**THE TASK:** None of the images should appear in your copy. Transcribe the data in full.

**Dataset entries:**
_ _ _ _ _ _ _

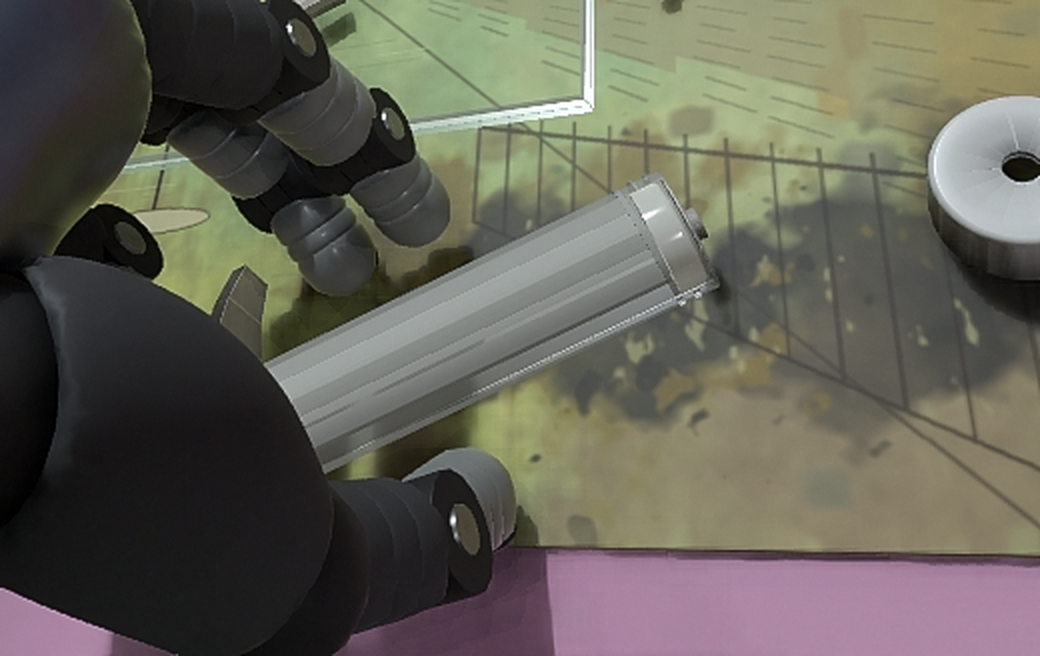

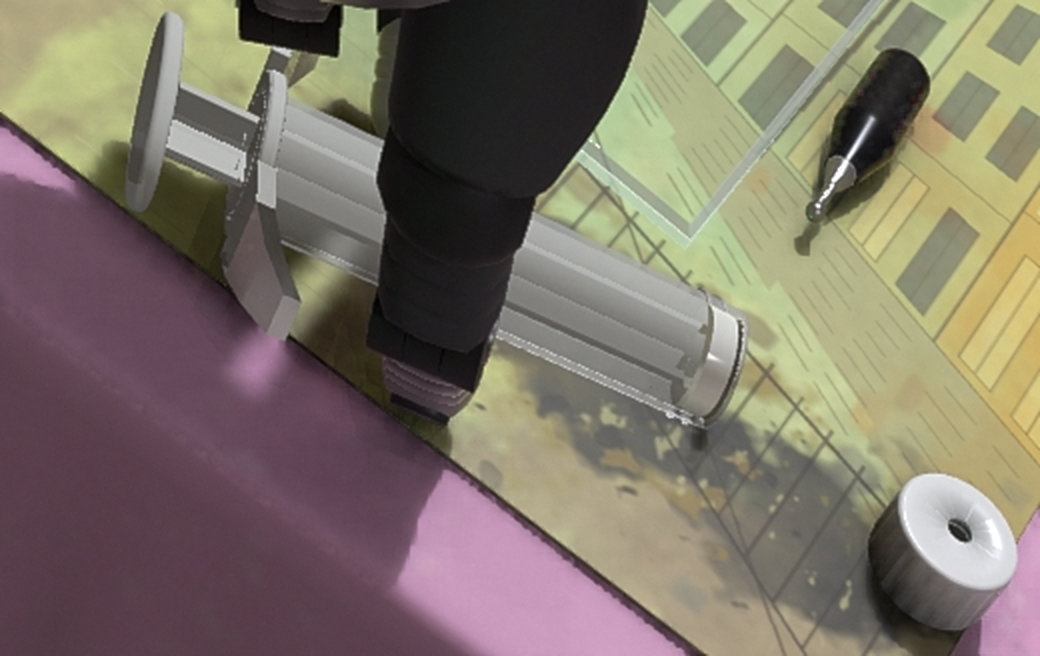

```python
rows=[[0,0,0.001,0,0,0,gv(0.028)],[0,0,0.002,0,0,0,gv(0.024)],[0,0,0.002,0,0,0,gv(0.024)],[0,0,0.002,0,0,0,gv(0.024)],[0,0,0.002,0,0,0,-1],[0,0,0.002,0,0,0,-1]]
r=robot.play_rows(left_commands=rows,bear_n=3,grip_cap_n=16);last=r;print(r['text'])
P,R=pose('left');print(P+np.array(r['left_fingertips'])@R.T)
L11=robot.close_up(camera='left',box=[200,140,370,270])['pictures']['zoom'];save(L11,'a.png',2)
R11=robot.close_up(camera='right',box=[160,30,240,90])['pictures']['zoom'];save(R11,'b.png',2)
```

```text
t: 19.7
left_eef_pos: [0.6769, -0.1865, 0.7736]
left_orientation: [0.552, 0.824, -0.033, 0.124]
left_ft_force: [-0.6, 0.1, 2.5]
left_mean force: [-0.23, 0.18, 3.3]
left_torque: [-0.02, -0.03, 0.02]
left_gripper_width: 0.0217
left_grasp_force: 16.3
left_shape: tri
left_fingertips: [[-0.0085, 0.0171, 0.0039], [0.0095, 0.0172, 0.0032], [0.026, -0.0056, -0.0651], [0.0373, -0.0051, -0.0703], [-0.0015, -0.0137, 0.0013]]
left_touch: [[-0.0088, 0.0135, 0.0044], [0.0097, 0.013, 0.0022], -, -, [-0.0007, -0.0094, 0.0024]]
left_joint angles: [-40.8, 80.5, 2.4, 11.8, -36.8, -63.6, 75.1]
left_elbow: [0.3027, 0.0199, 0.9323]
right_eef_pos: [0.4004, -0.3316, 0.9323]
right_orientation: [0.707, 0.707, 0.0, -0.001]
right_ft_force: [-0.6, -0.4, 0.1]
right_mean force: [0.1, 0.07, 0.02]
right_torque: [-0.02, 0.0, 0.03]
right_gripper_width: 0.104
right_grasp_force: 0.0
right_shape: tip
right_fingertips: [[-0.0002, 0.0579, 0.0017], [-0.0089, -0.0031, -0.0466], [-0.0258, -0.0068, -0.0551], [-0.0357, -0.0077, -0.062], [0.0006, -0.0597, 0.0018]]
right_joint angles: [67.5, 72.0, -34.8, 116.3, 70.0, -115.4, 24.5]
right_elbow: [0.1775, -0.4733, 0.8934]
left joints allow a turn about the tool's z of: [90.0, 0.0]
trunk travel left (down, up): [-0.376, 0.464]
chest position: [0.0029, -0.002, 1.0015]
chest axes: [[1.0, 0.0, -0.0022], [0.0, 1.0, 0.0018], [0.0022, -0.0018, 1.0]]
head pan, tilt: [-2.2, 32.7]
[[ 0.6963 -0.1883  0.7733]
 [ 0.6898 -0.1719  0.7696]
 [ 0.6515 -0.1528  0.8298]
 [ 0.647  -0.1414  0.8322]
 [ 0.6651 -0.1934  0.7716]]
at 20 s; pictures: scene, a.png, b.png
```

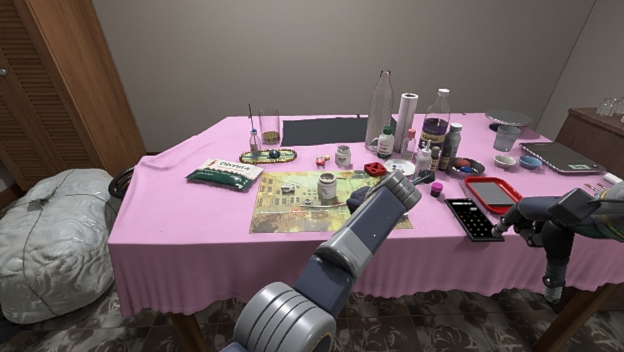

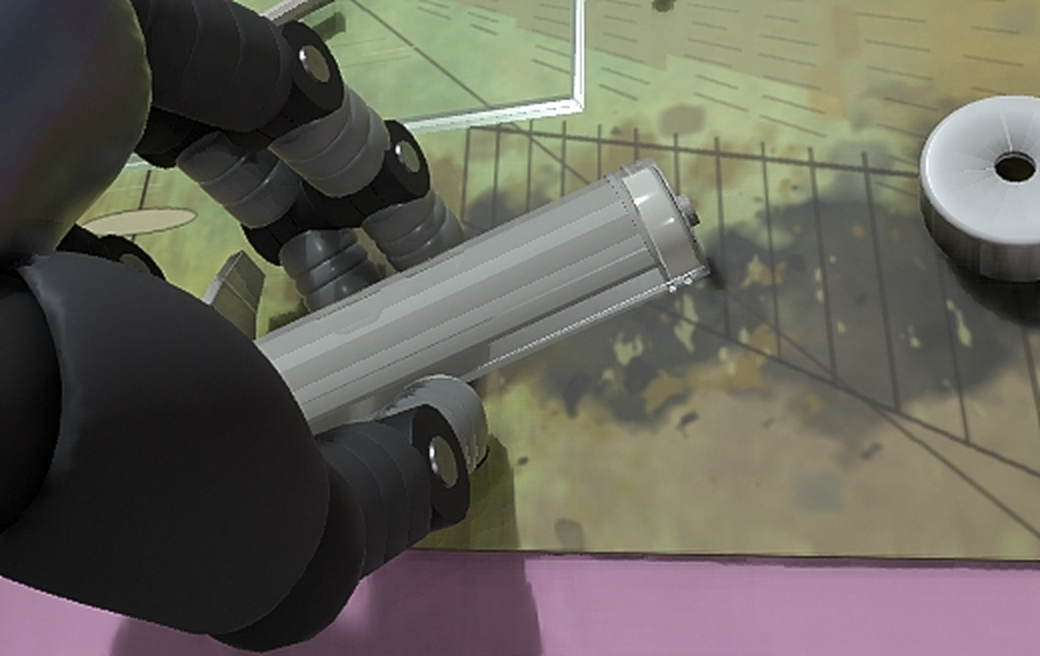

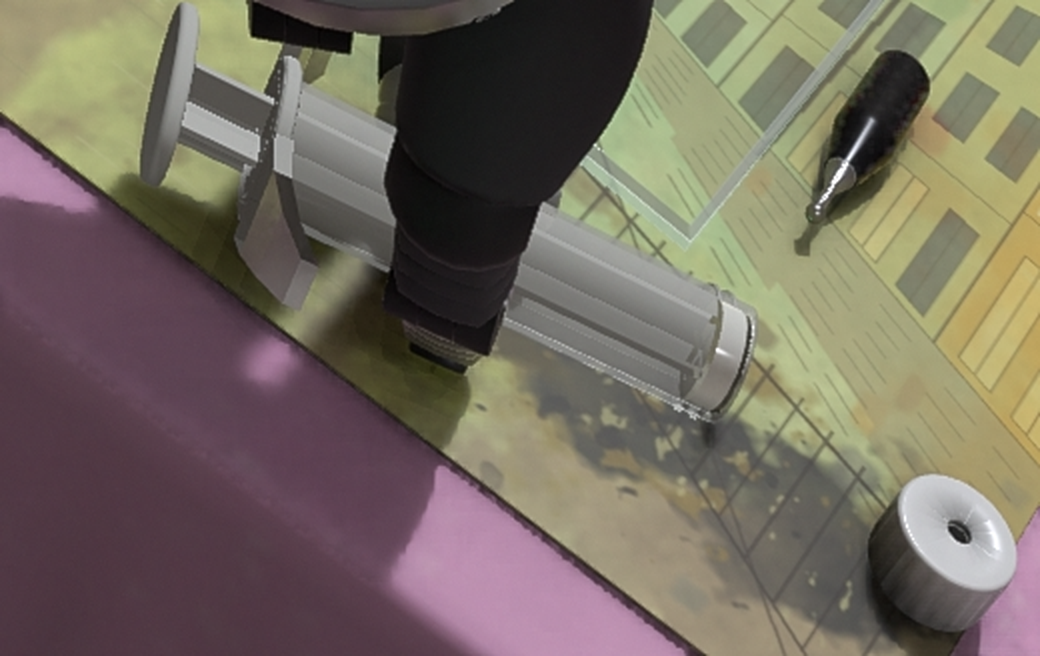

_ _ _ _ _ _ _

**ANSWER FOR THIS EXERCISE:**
```python
rows=[[0,0,0.001,0,0,0,gv(0.028)],[0,0,0.002,0,0,0,gv(0.024)],[0,0,0.002,0,0,0,gv(0.024)],[0,0,0.002,0,0,0,gv(0.024)],[0,0,0.002,0,0,0,-1],[0,0,0.002,0,0,0,-1]]
r=robot.play_rows(left_commands=rows,bear_n=3,grip_cap_n=16);last=r;print(r['text'])
P,R=pose('left');print(P+np.array(r['left_fingertips'])@R.T)
L11=robot.close_up(camera='left',box=[200,140,370,270])['pictures']['zoom'];save(L11,'a.png',2)
R11=robot.close_up(camera='right',box=[160,30,240,90])['pictures']['zoom'];save(R11,'b.png',2)
```

```text
t: 19.7
left_eef_pos: [0.6769, -0.1865, 0.7736]
left_orientation: [0.552, 0.824, -0.033, 0.124]
left_ft_force: [-0.6, 0.1, 2.5]
left_mean force: [-0.23, 0.18, 3.3]
left_torque: [-0.02, -0.03, 0.02]
left_gripper_width: 0.0217
left_grasp_force: 16.3
left_shape: tri
left_fingertips: [[-0.0085, 0.0171, 0.0039], [0.0095, 0.0172, 0.0032], [0.026, -0.0056, -0.0651], [0.0373, -0.0051, -0.0703], [-0.0015, -0.0137, 0.0013]]
left_touch: [[-0.0088, 0.0135, 0.0044], [0.0097, 0.013, 0.0022], -, -, [-0.0007, -0.0094, 0.0024]]
left_joint angles: [-40.8, 80.5, 2.4, 11.8, -36.8, -63.6, 75.1]
left_elbow: [0.3027, 0.0199, 0.9323]
right_eef_pos: [0.4004, -0.3316, 0.9323]
right_orientation: [0.707, 0.707, 0.0, -0.001]
right_ft_force: [-0.6, -0.4, 0.1]
right_mean force: [0.1, 0.07, 0.02]
right_torque: [-0.02, 0.0, 0.03]
right_gripper_width: 0.104
right_grasp_force: 0.0
right_shape: tip
right_fingertips: [[-0.0002, 0.0579, 0.0017], [-0.0089, -0.0031, -0.0466], [-0.0258, -0.0068, -0.0551], [-0.0357, -0.0077, -0.062], [0.0006, -0.0597, 0.0018]]
right_joint angles: [67.5, 72.0, -34.8, 116.3, 70.0, -115.4, 24.5]
right_elbow: [0.1775, -0.4733, 0.8934]
left joints allow a turn about the tool's z of: [90.0, 0.0]
trunk travel left (down, up): [-0.376, 0.464]
chest position: [0.0029, -0.002, 1.0015]
chest axes: [[1.0, 0.0, -0.0022], [0.0, 1.0, 0.0018], [0.0022, -0.0018, 1.0]]
head pan, tilt: [-2.2, 32.7]
[[ 0.6963 -0.1883  0.7733]
 [ 0.6898 -0.1719  0.7696]
 [ 0.6515 -0.1528  0.8298]
 [ 0.647  -0.1414  0.8322]
 [ 0.6651 -0.1934  0.7716]]
at 20 s; pictures: scene, a.png, b.png
```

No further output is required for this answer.